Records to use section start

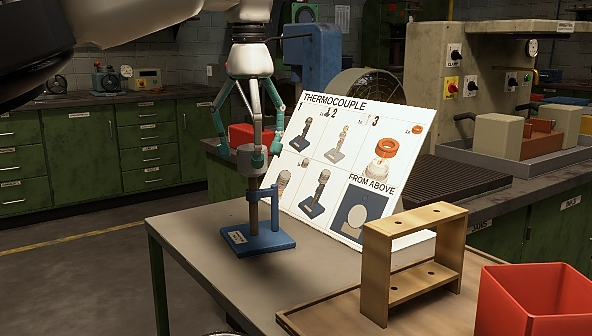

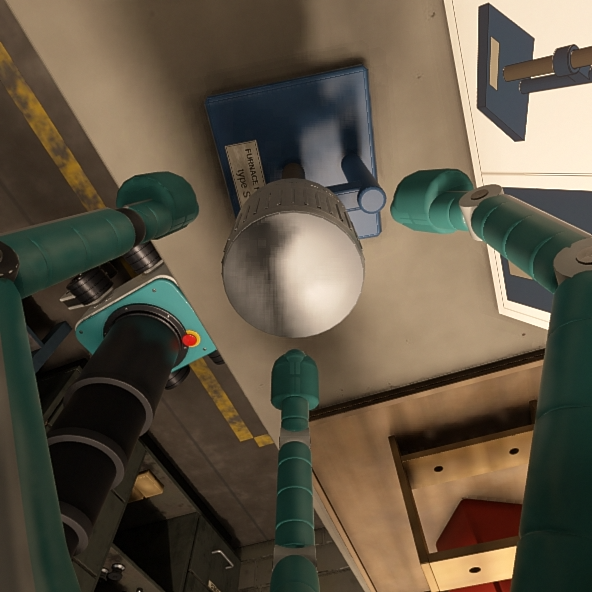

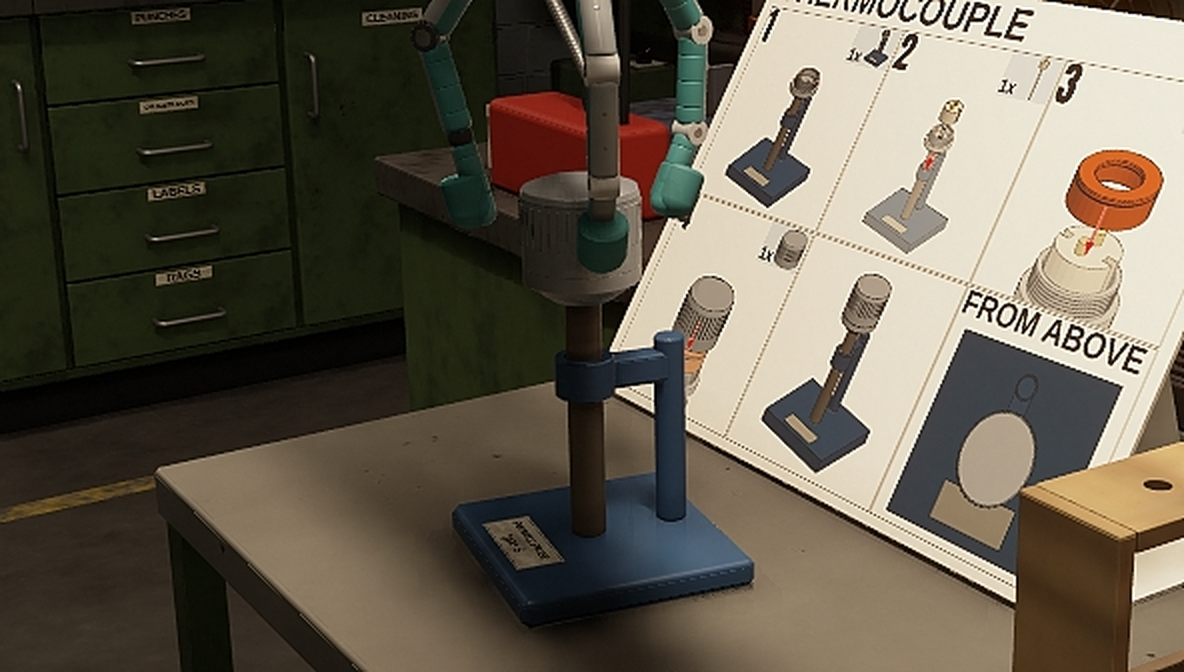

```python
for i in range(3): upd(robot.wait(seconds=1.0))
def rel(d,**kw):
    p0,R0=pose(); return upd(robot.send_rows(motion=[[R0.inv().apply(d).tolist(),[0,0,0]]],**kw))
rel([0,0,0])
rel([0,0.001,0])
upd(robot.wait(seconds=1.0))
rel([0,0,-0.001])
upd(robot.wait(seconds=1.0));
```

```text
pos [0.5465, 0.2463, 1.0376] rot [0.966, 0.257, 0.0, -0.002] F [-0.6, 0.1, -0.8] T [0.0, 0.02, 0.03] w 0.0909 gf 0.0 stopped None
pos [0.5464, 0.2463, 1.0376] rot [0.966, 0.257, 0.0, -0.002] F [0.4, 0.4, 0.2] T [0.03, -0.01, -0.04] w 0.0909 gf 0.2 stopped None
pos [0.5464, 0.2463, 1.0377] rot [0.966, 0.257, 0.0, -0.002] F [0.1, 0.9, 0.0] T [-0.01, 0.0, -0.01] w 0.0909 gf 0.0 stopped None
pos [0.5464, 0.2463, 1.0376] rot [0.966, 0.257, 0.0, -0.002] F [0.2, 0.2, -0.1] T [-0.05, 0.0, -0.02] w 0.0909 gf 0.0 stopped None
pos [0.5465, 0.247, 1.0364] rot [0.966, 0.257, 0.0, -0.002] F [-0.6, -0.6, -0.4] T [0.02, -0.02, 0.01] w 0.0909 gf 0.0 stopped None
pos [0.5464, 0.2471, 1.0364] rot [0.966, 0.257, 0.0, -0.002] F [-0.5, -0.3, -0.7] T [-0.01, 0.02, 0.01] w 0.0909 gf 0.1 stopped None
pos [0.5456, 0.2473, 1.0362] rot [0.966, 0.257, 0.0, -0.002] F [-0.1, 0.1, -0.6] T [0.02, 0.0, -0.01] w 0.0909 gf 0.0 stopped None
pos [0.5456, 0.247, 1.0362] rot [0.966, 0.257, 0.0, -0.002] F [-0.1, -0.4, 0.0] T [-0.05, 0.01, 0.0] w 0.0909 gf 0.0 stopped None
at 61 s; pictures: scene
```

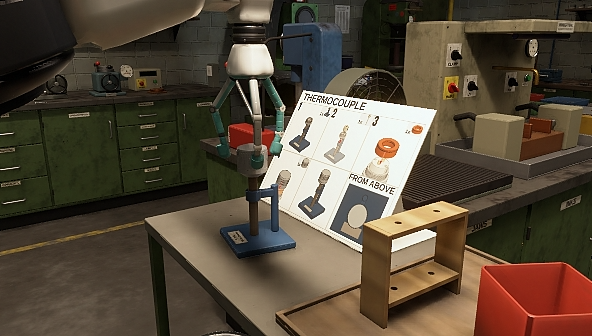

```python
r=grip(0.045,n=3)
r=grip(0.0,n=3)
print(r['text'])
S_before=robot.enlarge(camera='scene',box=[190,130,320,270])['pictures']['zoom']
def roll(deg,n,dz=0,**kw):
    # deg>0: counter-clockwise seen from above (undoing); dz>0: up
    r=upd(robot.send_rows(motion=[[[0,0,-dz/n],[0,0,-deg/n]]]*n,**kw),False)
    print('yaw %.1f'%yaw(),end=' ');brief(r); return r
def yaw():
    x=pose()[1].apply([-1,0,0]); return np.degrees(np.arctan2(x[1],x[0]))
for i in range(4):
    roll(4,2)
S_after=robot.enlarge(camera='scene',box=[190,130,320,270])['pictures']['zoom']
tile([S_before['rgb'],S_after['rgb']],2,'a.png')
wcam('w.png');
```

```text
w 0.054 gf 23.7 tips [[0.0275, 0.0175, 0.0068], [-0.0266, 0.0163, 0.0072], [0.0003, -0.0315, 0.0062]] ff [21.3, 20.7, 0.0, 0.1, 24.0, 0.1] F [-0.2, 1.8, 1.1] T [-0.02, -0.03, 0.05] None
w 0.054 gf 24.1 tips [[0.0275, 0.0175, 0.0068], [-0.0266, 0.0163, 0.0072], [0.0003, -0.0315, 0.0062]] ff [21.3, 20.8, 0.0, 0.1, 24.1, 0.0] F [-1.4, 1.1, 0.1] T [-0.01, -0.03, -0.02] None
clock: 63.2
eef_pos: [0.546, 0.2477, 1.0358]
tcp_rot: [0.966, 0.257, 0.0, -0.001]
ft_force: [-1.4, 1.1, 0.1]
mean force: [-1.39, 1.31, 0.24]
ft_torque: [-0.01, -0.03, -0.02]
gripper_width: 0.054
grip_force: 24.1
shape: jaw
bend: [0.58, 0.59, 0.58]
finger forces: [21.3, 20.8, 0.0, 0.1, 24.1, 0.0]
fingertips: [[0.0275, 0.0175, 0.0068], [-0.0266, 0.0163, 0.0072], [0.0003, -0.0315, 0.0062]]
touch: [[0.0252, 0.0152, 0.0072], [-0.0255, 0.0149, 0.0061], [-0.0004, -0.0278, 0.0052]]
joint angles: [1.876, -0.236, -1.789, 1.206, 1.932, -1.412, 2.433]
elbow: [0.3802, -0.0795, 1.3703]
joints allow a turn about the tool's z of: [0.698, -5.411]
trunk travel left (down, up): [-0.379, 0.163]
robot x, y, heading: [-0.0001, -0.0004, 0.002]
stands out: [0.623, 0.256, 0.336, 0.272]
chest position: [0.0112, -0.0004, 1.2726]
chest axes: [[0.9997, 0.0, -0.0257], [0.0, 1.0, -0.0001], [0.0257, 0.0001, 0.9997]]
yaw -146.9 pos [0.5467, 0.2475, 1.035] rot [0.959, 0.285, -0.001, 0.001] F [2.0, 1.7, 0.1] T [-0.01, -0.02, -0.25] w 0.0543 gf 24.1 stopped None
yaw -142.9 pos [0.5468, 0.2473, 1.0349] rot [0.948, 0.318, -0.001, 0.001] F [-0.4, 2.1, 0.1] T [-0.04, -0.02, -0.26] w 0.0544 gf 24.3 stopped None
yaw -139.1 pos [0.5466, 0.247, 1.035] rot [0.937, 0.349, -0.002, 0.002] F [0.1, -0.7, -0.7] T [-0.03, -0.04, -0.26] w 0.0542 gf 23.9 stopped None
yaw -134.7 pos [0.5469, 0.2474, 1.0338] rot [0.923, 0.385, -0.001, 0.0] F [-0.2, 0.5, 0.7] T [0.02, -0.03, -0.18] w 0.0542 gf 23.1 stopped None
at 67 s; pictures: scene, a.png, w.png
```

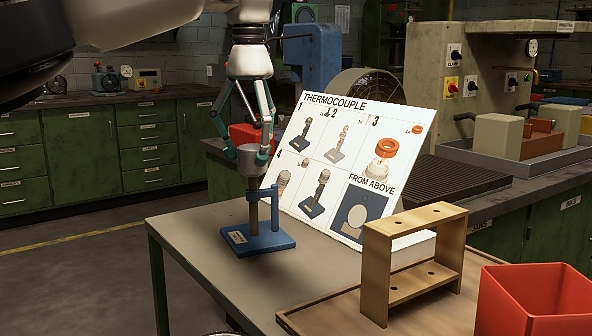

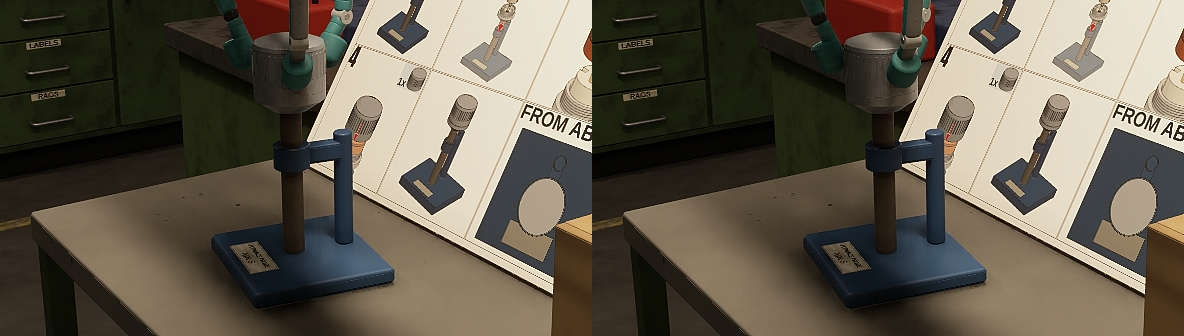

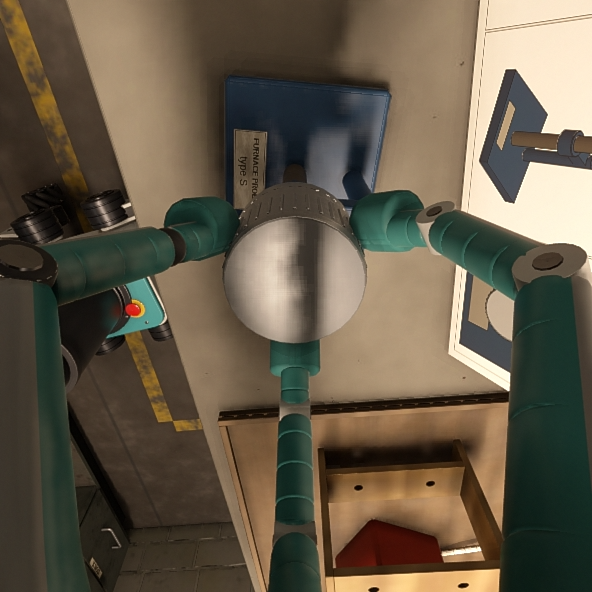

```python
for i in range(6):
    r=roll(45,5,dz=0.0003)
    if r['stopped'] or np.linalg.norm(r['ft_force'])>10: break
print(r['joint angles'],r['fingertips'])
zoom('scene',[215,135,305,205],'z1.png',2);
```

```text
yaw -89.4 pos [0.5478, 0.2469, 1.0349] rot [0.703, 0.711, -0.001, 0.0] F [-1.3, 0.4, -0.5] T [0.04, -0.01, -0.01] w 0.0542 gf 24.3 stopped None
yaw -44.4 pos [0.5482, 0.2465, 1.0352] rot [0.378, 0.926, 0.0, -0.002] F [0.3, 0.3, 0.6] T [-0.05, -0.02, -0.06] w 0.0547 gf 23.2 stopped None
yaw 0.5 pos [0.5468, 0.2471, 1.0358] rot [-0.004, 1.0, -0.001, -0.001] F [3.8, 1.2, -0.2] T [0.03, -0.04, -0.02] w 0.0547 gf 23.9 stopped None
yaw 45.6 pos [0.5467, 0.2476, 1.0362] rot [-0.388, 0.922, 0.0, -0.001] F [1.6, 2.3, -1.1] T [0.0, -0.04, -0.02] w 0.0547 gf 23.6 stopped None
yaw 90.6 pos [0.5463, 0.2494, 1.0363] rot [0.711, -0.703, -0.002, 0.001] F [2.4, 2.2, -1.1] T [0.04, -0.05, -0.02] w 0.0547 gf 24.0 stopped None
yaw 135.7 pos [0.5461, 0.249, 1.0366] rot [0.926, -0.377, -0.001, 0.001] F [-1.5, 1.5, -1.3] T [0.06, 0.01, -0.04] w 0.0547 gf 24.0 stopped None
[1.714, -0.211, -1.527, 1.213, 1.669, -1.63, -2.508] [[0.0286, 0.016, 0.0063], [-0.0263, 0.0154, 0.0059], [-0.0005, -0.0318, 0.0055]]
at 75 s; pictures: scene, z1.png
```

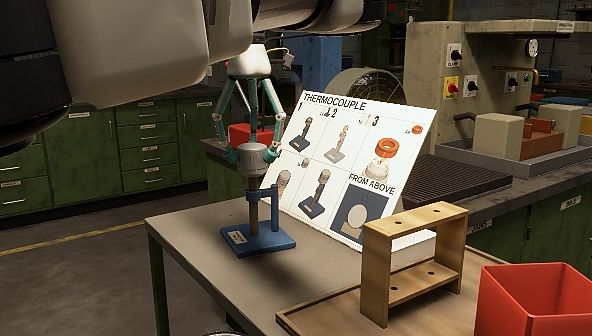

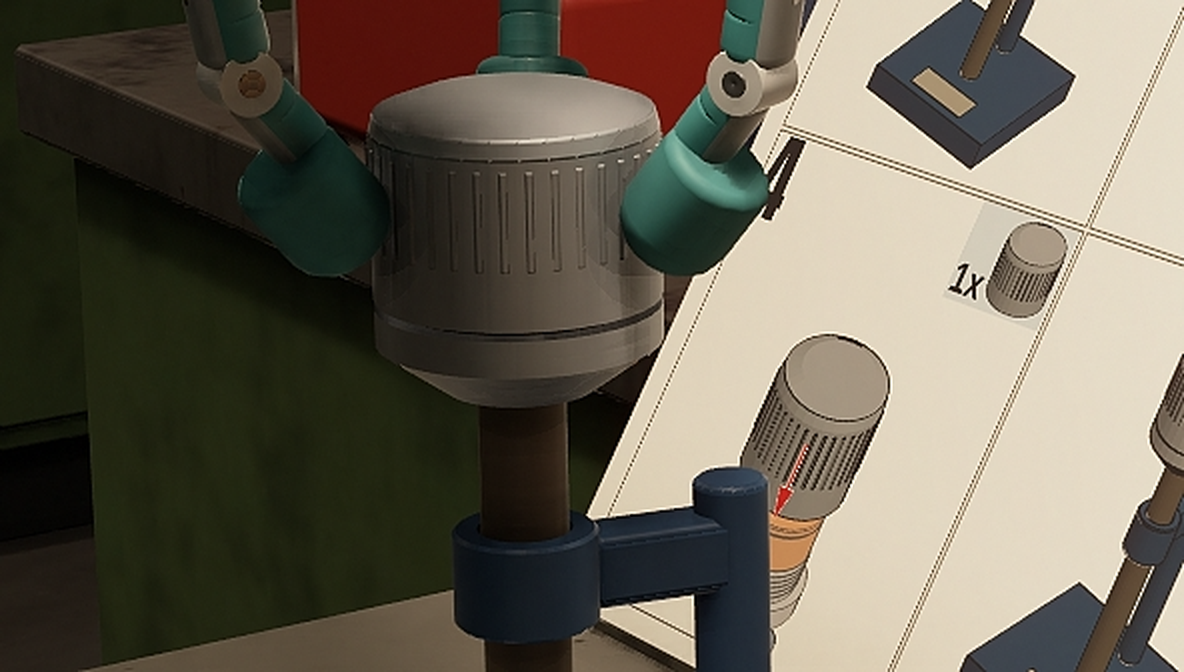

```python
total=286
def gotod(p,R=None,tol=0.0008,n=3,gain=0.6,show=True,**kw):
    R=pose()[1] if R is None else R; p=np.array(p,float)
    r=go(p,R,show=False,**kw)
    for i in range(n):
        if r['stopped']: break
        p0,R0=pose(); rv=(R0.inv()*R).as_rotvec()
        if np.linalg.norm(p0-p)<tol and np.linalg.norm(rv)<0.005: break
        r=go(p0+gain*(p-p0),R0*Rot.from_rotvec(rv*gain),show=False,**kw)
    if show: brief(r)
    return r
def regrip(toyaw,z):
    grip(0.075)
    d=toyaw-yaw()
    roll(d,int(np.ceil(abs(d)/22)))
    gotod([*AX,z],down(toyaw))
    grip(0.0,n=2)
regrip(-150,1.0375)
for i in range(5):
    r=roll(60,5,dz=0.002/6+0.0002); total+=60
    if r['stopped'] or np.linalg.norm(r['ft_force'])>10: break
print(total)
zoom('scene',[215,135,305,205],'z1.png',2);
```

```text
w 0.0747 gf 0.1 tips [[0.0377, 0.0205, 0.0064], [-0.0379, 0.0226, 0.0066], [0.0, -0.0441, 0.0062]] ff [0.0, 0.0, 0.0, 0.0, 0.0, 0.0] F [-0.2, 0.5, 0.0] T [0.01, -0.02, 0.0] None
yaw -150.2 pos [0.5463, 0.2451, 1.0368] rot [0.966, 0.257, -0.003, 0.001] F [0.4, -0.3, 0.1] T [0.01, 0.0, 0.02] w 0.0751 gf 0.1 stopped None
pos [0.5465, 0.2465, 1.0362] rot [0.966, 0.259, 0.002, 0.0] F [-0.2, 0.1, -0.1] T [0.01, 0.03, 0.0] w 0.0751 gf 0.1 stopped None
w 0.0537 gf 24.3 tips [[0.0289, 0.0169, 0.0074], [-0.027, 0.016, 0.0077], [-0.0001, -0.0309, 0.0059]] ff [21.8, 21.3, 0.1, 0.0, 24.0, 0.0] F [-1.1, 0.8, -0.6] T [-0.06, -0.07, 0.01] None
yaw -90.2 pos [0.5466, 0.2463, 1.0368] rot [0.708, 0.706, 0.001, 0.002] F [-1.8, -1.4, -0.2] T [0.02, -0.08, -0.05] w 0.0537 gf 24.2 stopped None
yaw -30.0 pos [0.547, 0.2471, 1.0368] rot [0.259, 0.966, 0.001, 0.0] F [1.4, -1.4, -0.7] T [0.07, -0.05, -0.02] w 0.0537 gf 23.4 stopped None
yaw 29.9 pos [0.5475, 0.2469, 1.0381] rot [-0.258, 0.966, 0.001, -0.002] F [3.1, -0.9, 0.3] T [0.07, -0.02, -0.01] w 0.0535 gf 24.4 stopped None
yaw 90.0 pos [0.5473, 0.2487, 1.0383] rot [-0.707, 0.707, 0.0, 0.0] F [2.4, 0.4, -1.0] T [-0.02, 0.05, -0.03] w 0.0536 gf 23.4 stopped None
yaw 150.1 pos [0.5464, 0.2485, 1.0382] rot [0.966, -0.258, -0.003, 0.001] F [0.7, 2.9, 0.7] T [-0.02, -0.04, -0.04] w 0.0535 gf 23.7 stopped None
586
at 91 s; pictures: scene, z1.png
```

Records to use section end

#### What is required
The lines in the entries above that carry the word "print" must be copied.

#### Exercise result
print(r['text'])
    print('yaw %.1f'%yaw(),end=' ');brief(r); return r
print(r['joint angles'],r['fingertips'])
print(total)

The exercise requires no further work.